La Fiscalía General de la República (FGR) ha logrado que Óscar Adilio Gámez Leiva, un tramitador falso de visas, reciba una condena de 18 años de prisión por el delito de estafa agravada. Además, Gámez Leiva deberá reintegrar a las víctimas un total de $22,500 dólares como parte de la responsabilidad civil por el daño causado.
Gámez Leiva se aprovechó de la buena fe de 9 personas, quienes confiaron en él para gestionar visas de trabajo en Estados Unidos y Dubái (Emiratos Árabes Unidos). El imputado se hacía pasar como representante de la empresa ficticia International Labor and Service, ofreciendo servicios para tramitar visas de trabajo por un costo de $2,500 dólares por persona. Sin embargo, las víctimas nunca recibieron las visas prometidas.
Desde octubre de 2018, las personas afectadas realizaron pagos a Gámez Leiva en distintas localidades del departamento de Cabañas, confiando en su falsa oferta. A pesar de la suma de dinero entregada, los trámites nunca fueron realizados y las víctimas se vieron estafadas.

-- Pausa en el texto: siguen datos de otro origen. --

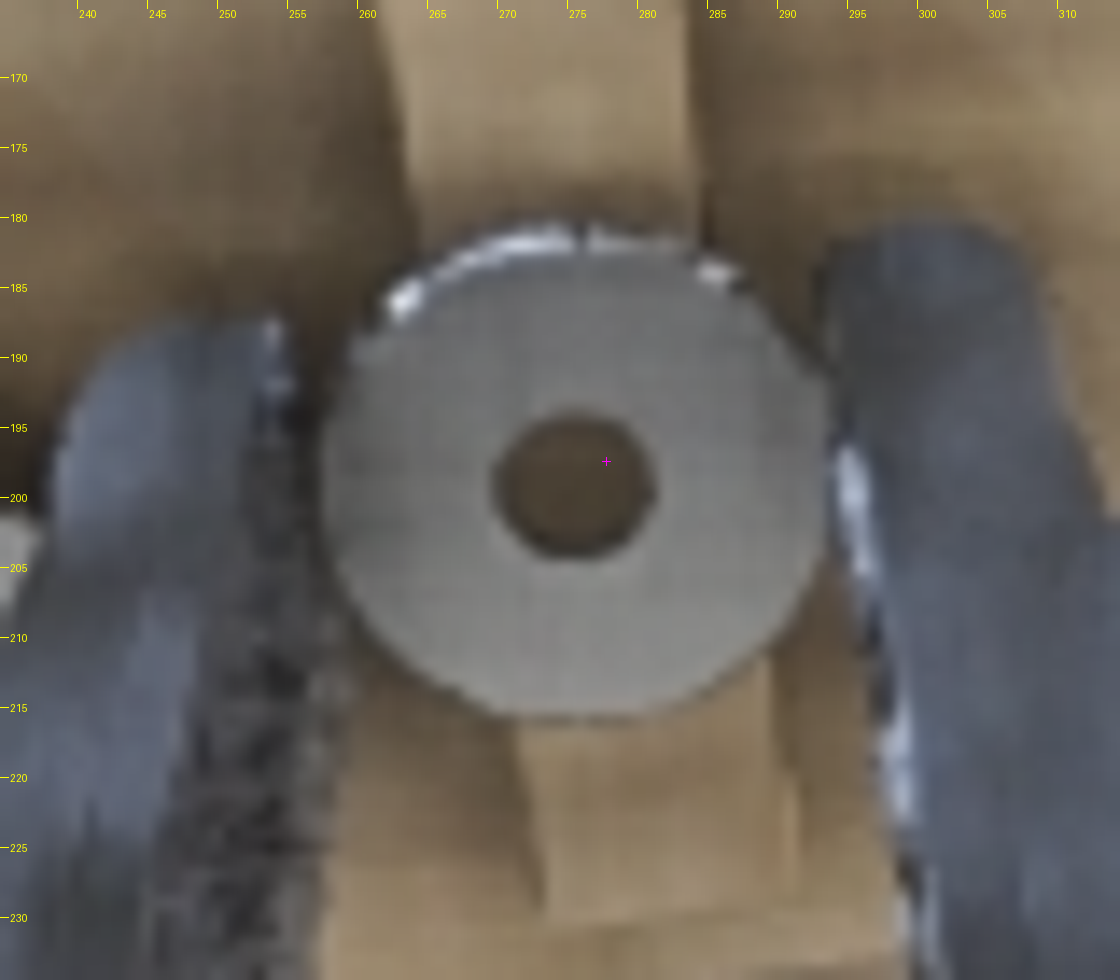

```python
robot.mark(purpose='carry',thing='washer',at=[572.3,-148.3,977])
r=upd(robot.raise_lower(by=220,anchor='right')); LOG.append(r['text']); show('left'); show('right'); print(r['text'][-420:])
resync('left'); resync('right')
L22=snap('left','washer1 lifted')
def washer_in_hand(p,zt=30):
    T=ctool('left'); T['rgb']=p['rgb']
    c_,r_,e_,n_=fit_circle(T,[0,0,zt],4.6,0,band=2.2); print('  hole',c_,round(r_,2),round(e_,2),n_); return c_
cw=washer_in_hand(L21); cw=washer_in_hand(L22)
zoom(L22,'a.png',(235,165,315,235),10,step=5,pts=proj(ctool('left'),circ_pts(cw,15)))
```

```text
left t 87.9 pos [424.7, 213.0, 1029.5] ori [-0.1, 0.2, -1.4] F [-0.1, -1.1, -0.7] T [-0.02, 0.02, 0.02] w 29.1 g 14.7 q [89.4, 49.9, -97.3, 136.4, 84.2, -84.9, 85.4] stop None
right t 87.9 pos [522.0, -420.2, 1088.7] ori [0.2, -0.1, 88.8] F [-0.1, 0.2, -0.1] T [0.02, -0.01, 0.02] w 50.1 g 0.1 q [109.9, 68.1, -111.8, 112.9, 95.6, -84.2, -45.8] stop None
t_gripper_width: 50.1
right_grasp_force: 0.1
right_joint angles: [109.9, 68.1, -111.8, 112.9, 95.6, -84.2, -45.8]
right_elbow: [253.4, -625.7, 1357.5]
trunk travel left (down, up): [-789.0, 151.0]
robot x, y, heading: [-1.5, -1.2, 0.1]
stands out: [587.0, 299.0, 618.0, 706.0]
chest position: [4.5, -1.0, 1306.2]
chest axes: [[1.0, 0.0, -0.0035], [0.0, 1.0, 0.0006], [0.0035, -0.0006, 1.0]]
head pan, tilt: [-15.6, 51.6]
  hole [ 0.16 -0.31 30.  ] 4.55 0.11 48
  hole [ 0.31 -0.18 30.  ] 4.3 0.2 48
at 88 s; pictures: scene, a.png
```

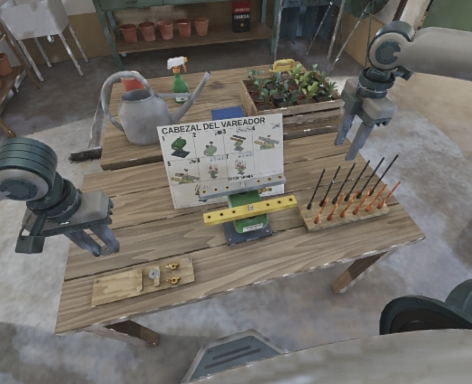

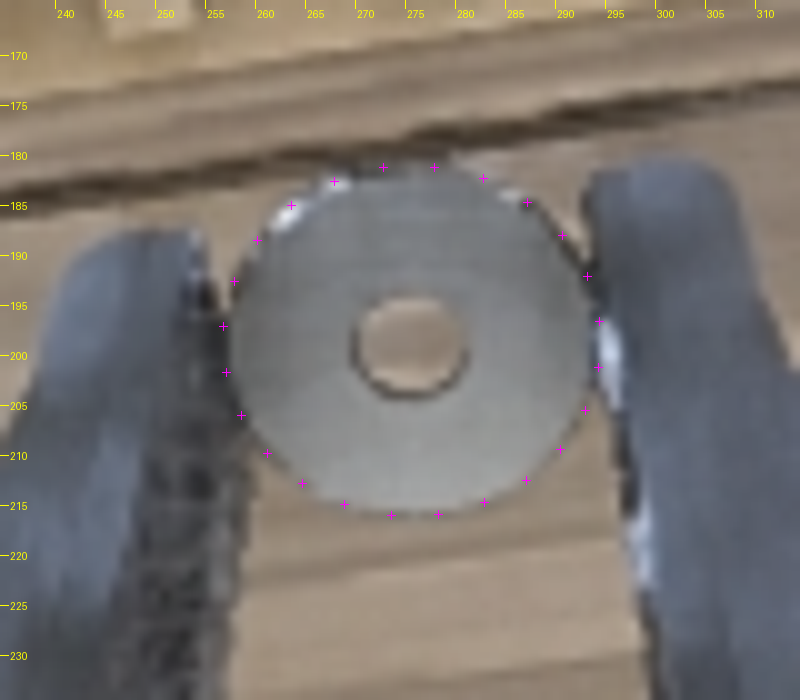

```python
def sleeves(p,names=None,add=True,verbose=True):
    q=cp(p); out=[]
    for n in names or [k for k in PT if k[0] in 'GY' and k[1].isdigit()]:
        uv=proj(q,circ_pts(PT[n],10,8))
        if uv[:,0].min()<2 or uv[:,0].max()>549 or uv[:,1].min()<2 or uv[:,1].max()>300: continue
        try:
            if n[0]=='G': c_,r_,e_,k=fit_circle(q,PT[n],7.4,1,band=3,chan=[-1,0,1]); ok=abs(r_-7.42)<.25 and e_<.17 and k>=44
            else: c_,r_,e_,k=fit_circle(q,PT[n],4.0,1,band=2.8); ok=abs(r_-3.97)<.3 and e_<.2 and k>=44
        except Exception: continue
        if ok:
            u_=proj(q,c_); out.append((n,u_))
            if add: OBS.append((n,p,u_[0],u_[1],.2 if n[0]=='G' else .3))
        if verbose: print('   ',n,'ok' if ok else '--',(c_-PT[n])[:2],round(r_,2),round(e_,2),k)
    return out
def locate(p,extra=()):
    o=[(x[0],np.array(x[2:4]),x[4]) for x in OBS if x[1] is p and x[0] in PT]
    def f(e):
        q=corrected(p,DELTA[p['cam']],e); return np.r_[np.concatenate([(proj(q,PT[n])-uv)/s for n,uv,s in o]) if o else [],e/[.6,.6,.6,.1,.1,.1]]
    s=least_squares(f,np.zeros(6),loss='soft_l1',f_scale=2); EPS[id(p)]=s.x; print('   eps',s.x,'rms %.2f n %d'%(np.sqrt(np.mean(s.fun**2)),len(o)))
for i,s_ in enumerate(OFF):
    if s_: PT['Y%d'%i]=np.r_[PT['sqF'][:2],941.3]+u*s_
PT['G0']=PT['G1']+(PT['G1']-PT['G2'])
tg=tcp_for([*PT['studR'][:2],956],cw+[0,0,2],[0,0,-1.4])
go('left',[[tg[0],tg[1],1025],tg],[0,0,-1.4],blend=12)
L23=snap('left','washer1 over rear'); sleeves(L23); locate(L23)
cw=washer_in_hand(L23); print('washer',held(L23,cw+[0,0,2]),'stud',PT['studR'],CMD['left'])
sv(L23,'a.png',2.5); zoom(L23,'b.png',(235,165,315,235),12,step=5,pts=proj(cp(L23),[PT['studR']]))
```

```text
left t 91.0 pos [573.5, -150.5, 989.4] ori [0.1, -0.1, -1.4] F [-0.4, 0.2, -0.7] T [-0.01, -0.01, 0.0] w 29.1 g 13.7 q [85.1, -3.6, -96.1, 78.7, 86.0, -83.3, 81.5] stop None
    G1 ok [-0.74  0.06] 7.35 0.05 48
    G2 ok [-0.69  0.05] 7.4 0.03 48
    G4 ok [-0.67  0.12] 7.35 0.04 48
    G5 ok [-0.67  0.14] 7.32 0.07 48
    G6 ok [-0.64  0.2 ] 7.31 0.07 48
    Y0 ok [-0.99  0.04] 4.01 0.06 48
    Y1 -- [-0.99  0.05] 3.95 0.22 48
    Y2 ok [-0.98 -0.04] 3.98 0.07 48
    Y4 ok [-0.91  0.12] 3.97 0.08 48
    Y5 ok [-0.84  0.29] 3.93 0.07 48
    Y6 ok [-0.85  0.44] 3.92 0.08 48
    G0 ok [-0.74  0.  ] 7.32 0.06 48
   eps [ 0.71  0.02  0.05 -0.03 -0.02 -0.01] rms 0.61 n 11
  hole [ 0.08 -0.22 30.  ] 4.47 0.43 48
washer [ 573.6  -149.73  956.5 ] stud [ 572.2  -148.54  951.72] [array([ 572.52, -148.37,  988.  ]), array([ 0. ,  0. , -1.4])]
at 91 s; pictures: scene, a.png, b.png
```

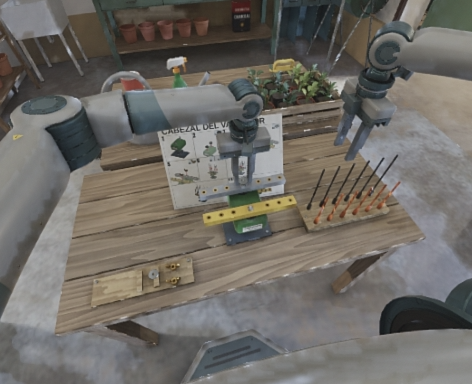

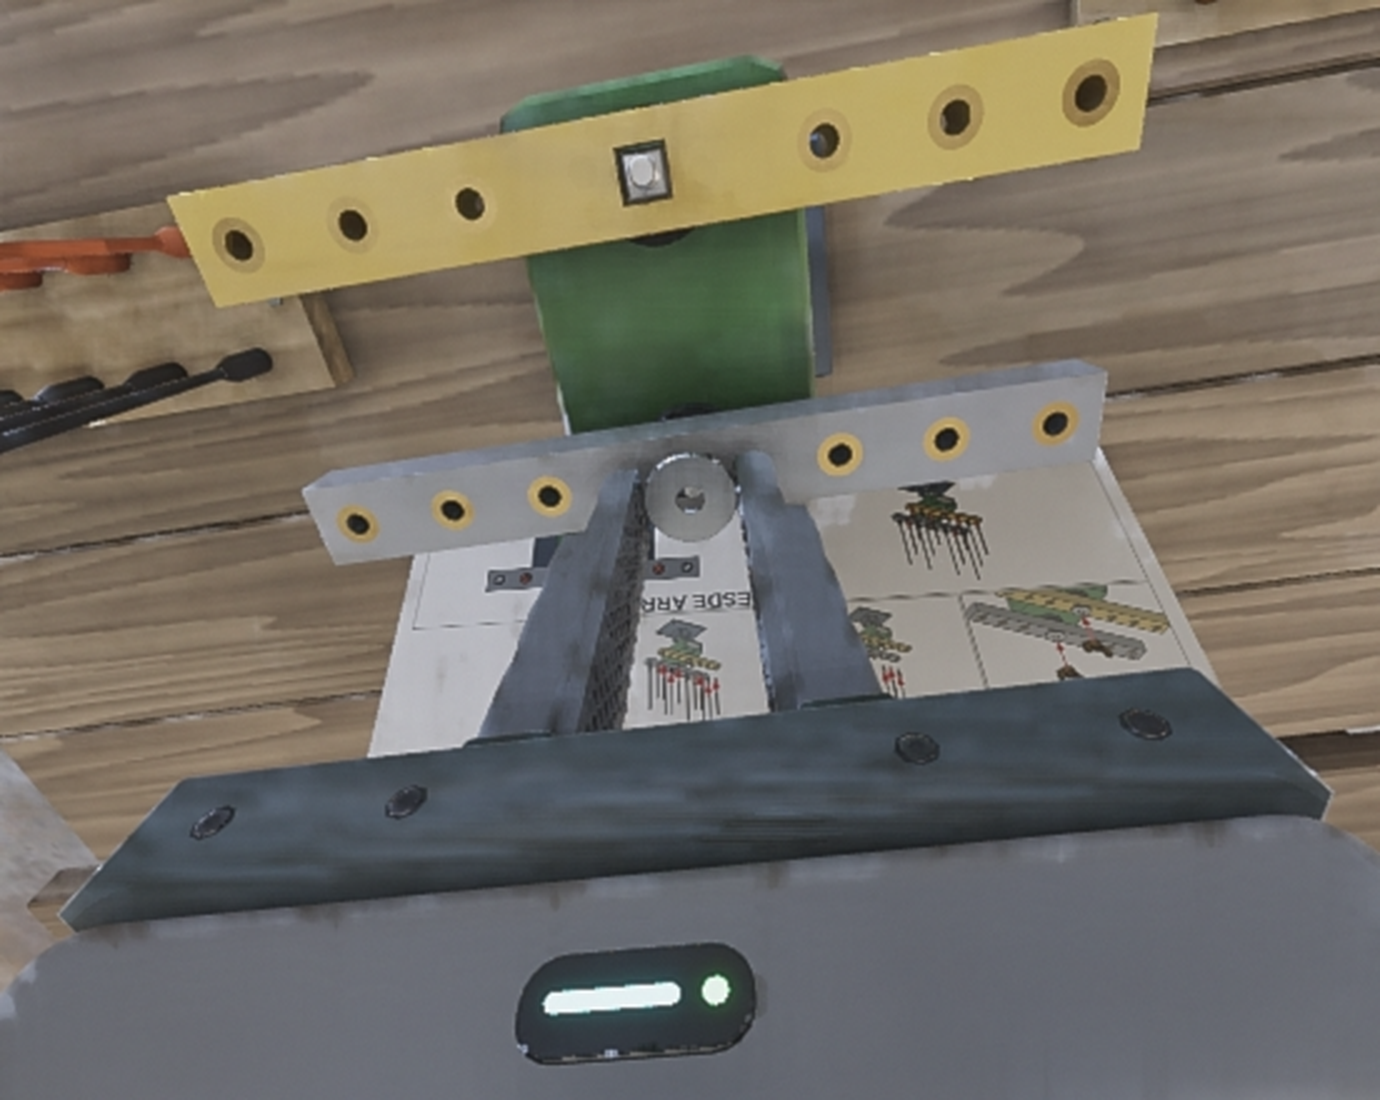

En el juicio realizado en el Tribunal de Sentencia de Sensuntepeque, la Fiscalía presentó pruebas contundentes que demostraron la responsabilidad penal del imputado. El tribunal determinó que Gámez Leiva incurrió en estafa agravada, por lo que se le impuso la pena de prisión y la obligación de devolver el dinero a las víctimas.
En este caso también fue procesado Joel Antonio Calles Bonilla, quien actuaba como colaborador de Gámez Leiva. Calles Bonilla se encargaba de conciliar con las víctimas y facilitar la estafa, por lo que se le procesó junto al principal imputado.
Gámez Leiva cumple su condena en un centro penitenciario del país, y la Fiscalía continúa trabajando para garantizar la restitución de los fondos a las víctimas y la justicia para quienes fueron engañados por este fraude.